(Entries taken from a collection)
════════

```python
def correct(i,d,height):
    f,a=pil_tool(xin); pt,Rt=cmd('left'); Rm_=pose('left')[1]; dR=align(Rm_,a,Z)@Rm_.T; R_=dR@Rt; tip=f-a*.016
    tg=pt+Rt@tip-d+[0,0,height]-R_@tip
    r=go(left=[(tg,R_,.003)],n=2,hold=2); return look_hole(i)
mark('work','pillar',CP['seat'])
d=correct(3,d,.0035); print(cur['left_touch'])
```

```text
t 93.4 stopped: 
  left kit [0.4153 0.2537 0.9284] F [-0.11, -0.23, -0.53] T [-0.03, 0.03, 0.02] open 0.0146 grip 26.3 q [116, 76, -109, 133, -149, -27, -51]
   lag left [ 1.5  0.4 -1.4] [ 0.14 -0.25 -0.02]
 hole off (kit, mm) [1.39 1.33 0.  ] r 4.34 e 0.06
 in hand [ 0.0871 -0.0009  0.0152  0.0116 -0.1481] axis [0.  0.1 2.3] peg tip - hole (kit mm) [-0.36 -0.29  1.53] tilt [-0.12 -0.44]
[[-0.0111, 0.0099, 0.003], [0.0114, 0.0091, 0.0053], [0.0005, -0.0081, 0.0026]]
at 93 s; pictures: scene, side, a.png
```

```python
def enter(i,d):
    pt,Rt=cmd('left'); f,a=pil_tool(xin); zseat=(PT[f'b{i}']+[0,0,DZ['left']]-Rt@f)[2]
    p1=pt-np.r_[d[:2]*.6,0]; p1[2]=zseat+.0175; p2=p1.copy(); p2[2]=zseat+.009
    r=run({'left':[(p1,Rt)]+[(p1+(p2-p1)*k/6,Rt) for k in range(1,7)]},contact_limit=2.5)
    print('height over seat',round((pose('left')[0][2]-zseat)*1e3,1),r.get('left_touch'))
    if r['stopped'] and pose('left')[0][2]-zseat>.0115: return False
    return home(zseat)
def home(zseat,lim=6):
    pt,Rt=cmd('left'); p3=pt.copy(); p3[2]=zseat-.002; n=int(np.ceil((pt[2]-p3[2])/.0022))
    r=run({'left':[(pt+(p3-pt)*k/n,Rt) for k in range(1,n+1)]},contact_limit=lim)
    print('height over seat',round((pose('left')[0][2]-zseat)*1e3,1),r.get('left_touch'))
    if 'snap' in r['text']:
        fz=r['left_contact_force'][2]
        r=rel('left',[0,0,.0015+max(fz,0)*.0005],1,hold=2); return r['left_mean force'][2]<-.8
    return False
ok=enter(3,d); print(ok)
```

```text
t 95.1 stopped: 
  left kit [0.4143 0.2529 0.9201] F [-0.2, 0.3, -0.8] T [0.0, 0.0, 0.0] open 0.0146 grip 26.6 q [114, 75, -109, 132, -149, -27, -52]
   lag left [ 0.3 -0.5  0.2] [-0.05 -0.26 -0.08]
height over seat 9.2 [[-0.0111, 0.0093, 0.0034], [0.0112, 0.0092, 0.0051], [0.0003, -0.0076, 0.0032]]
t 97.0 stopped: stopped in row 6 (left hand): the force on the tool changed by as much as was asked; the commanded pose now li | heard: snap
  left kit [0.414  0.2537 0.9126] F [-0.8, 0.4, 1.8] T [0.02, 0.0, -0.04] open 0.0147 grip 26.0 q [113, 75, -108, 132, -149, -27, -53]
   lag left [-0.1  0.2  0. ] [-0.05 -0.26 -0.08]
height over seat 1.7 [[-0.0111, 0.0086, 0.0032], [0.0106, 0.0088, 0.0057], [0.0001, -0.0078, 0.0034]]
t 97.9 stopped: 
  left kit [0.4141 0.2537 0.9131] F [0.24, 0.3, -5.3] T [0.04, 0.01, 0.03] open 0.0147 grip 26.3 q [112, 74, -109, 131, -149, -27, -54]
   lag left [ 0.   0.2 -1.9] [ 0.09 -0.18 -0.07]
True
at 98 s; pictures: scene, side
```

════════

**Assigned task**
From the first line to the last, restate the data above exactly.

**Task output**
```python
def correct(i,d,height):
    f,a=pil_tool(xin); pt,Rt=cmd('left'); Rm_=pose('left')[1]; dR=align(Rm_,a,Z)@Rm_.T; R_=dR@Rt; tip=f-a*.016
    tg=pt+Rt@tip-d+[0,0,height]-R_@tip
    r=go(left=[(tg,R_,.003)],n=2,hold=2); return look_hole(i)
mark('work','pillar',CP['seat'])
d=correct(3,d,.0035); print(cur['left_touch'])
```

```text
t 93.4 stopped: 
  left kit [0.4153 0.2537 0.9284] F [-0.11, -0.23, -0.53] T [-0.03, 0.03, 0.02] open 0.0146 grip 26.3 q [116, 76, -109, 133, -149, -27, -51]
   lag left [ 1.5  0.4 -1.4] [ 0.14 -0.25 -0.02]
 hole off (kit, mm) [1.39 1.33 0.  ] r 4.34 e 0.06
 in hand [ 0.0871 -0.0009  0.0152  0.0116 -0.1481] axis [0.  0.1 2.3] peg tip - hole (kit mm) [-0.36 -0.29  1.53] tilt [-0.12 -0.44]
[[-0.0111, 0.0099, 0.003], [0.0114, 0.0091, 0.0053], [0.0005, -0.0081, 0.0026]]
at 93 s; pictures: scene, side, a.png
```

```python
def enter(i,d):
    pt,Rt=cmd('left'); f,a=pil_tool(xin); zseat=(PT[f'b{i}']+[0,0,DZ['left']]-Rt@f)[2]
    p1=pt-np.r_[d[:2]*.6,0]; p1[2]=zseat+.0175; p2=p1.copy(); p2[2]=zseat+.009
    r=run({'left':[(p1,Rt)]+[(p1+(p2-p1)*k/6,Rt) for k in range(1,7)]},contact_limit=2.5)
    print('height over seat',round((pose('left')[0][2]-zseat)*1e3,1),r.get('left_touch'))
    if r['stopped'] and pose('left')[0][2]-zseat>.0115: return False
    return home(zseat)
def home(zseat,lim=6):
    pt,Rt=cmd('left'); p3=pt.copy(); p3[2]=zseat-.002; n=int(np.ceil((pt[2]-p3[2])/.0022))
    r=run({'left':[(pt+(p3-pt)*k/n,Rt) for k in range(1,n+1)]},contact_limit=lim)
    print('height over seat',round((pose('left')[0][2]-zseat)*1e3,1),r.get('left_touch'))
    if 'snap' in r['text']:
        fz=r['left_contact_force'][2]
        r=rel('left',[0,0,.0015+max(fz,0)*.0005],1,hold=2); return r['left_mean force'][2]<-.8
    return False
ok=enter(3,d); print(ok)
```

```text
t 95.1 stopped: 
  left kit [0.4143 0.2529 0.9201] F [-0.2, 0.3, -0.8] T [0.0, 0.0, 0.0] open 0.0146 grip 26.6 q [114, 75, -109, 132, -149, -27, -52]
   lag left [ 0.3 -0.5  0.2] [-0.05 -0.26 -0.08]
height over seat 9.2 [[-0.0111, 0.0093, 0.0034], [0.0112, 0.0092, 0.0051], [0.0003, -0.0076, 0.0032]]
t 97.0 stopped: stopped in row 6 (left hand): the force on the tool changed by as much as was asked; the commanded pose now li | heard: snap
  left kit [0.414  0.2537 0.9126] F [-0.8, 0.4, 1.8] T [0.02, 0.0, -0.04] open 0.0147 grip 26.0 q [113, 75, -108, 132, -149, -27, -53]
   lag left [-0.1  0.2  0. ] [-0.05 -0.26 -0.08]
height over seat 1.7 [[-0.0111, 0.0086, 0.0032], [0.0106, 0.0088, 0.0057], [0.0001, -0.0078, 0.0034]]
t 97.9 stopped: 
  left kit [0.4141 0.2537 0.9131] F [0.24, 0.3, -5.3] T [0.04, 0.01, 0.03] open 0.0147 grip 26.3 q [112, 74, -109, 131, -149, -27, -54]
   lag left [ 0.   0.2 -1.9] [ 0.09 -0.18 -0.07]
True
at 98 s; pictures: scene, side
```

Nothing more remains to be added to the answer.